RE: [xsl] How to do an 'existence' test in XSL?

Subject: RE: [xsl] How to do an 'existence' test in XSL?
From: Wendell Piez <wapiez@xxxxxxxxxxxxxxxx>
Date: Wed, 22 Dec 2004 14:25:18 -0500
George,

It may not be strictly a full-blown grouping problem, but the problem of uniquely identifying a single node to stand for a set of nodes is part of the general problem of grouping. So solutions (and there are several) can be found in the common solutions for grouping.

Think of it like this: group the nodes, and for each group report a single value. You don't need to know ahead of time what those values might be.

At 01:38 PM 12/22/2004, you wrote:
Mukul
To me, your solution is not as simple as it could be.

Mukul's solution is to test on the preceding-sibling axis to see whether any nodes preceding have the same value, and can therefore be presumed to be accounted for.

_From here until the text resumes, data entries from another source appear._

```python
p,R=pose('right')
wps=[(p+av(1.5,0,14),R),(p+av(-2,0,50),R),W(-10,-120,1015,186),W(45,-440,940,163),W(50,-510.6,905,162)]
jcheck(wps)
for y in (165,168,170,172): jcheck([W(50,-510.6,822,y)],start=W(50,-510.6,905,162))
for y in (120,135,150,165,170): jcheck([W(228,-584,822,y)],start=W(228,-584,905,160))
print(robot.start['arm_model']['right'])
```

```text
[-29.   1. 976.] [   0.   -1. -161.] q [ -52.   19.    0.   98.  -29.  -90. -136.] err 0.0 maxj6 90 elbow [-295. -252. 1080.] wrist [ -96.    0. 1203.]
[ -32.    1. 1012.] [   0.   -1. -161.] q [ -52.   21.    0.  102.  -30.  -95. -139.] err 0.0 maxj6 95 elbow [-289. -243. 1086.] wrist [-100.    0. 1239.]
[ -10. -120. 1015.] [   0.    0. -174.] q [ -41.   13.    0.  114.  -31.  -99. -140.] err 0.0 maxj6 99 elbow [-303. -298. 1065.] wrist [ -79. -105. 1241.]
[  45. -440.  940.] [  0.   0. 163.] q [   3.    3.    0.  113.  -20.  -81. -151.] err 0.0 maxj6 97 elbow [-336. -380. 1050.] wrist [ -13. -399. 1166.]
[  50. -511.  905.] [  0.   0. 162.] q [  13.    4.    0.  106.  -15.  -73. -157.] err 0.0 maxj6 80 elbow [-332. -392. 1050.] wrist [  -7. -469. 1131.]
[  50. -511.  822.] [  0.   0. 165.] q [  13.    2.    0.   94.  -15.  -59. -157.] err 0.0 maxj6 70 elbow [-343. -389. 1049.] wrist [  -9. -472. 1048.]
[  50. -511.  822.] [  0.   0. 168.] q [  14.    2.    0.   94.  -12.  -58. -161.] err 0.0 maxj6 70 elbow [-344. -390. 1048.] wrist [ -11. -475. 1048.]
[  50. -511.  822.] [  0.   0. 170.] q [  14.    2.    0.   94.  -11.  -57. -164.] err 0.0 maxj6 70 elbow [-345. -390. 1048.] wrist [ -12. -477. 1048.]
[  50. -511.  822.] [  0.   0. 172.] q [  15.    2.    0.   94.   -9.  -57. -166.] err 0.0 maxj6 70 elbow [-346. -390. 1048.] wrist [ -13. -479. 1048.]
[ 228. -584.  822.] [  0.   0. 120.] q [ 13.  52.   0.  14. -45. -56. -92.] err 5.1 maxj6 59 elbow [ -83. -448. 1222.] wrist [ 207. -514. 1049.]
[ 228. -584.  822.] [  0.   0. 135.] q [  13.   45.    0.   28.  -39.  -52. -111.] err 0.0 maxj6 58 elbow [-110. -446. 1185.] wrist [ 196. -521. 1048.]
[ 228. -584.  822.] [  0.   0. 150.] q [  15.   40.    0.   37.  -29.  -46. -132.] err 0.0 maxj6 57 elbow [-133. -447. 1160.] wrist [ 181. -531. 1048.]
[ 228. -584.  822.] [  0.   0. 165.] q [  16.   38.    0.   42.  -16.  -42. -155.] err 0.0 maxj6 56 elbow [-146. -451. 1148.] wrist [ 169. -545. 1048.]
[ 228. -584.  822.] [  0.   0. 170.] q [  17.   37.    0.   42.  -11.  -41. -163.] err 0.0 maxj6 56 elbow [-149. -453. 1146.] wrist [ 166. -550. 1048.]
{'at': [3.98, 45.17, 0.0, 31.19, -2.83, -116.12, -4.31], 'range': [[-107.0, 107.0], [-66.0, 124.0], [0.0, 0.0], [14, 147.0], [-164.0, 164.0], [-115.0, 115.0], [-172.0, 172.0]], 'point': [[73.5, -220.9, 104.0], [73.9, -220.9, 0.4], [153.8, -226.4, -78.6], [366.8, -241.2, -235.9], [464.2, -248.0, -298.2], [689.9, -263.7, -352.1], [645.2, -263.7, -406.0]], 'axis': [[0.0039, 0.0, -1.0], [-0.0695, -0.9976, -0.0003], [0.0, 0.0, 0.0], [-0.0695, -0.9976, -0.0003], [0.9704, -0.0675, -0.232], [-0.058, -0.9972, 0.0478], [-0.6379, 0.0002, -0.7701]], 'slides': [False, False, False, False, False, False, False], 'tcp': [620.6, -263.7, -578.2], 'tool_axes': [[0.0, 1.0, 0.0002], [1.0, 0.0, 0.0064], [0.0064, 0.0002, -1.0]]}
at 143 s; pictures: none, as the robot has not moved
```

It may not be the most elegant approach imaginable (as Mike said you have to go to XSLT 2.0 for that), and it is not very performant over large datasets, but it works ... and it's not that complicated either.

Other approaches to identifying what I call a "flag-bearer" node include:

B. setting up a key and then seeing whether each node is the first (or last, if you like) returned by the key with its key value

C. doing brute force retrieval of the nodes like this one, and seeing if this one is the first

B is often the preferred approach, as being both not overly complex, and performant even over fairly large data sets. Whether it's "simple" depends on whether you consider keys simple. (I think they're pretty simple, but then I've got an XSLT 1.0 processor installed in my brain.)

All these will work over node sets whose relevant values ("alertbox", "tooltip", "help") are not known ahead of time.

As Mike indicated, the techniques are documented in Jeni's pages on grouping at www.jenitennison.com/grouping. And as he also indicated, the particular feature of the language wanted -- a gap filled in XSLT 1.0 by the grouping techniques just described above -- is actually provided in XSLT 2.0's "for-each-group" construct.